Stone Award for Literary Achievement Lecture with Lynda Barry
Thursday, April 29, 2021
5 p.m.
Virtual
Registration required
Lynda Barry has worked as a painter, cartoonist, writer, illustrator, playwright, editor, commentator and teacher and found they are very much alike. The New York Times has described Barry as “among this country’s greatest conjoiners of words and images, known for plumbing all kinds of touchy subjects in cartoons, comic strips and novels, both graphic and illustrated.” She earned a degree from The Evergreen State College during its early experimental period (1974-78), studying with painter and writing teacher Marilyn Frasca. Frasca’s questions about the nature of images and the role they play in day-to-day living have guided Barry’s work ever since.
In 1979 while pursuing a career as a painter, Barry began drawing a weekly comic strip incorporating stories considered to be incompatible with comics at the time. Stories, as Barry puts it, “that had a lot of trouble in them.” Widely credited with expanding the literary, thematic and emotional range of American comics, Barry’s seminal comic strip, Ernie Pook’s Comeek, ran in alternative newspapers across North America for thirty years.

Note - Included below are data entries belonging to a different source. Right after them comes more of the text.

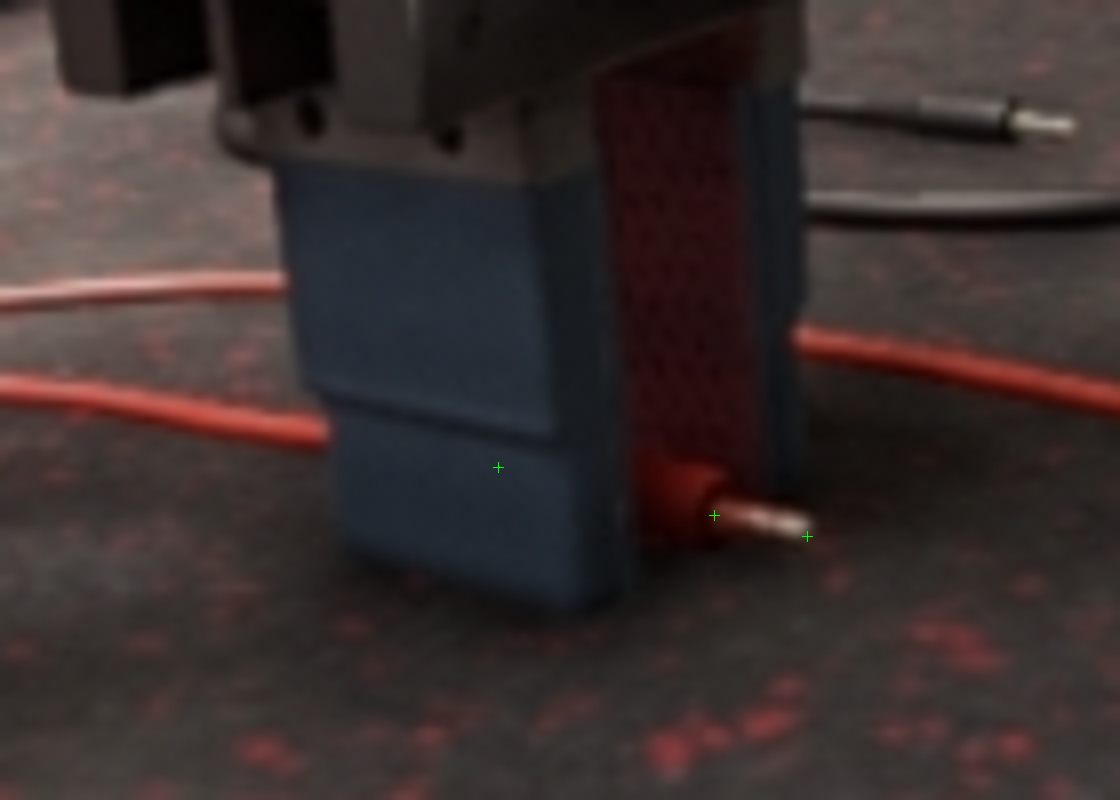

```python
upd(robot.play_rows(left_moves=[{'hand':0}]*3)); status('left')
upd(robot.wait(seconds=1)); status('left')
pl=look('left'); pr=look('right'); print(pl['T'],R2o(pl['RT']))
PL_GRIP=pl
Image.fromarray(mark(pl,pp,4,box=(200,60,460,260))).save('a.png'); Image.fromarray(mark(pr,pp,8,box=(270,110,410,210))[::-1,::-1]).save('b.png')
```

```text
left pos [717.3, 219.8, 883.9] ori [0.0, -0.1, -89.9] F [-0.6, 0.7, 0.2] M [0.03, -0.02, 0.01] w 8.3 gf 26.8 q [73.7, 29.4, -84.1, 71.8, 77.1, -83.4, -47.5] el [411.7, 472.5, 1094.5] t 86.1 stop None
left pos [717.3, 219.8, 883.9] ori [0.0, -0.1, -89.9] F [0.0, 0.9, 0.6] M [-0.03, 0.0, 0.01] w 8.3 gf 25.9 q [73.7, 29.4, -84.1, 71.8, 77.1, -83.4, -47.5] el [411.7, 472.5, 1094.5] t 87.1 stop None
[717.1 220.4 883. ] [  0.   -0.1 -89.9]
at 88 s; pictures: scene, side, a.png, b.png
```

Barry has authored 21 books, worked as a commentator for NPR, and had a regular monthly feature in Esquire, Mother Jones Magazine, Mademoiselle, and Salon. She created an album-length spoken word collection of stories called The Lynda Barry Experience, and was a frequent guest on the Late Show with David Letterman. She adapted her first novel, The Good Times are Killing Me, into a long running off-Broadway play, since published by Samuel French and performed throughout North America. Her book One! Hundred! Demons! was chosen as the Freshman all-read title at Stanford University. Her novel Cruddy was called “a work of terrible beauty” by the New York Times, and has been translated into French, Italian, German, Catalan and Hebrew. Her new book which is about the creative process with a how-to for comics titled Making Comics (Drawn & Quarterly, September 10, 2019). More...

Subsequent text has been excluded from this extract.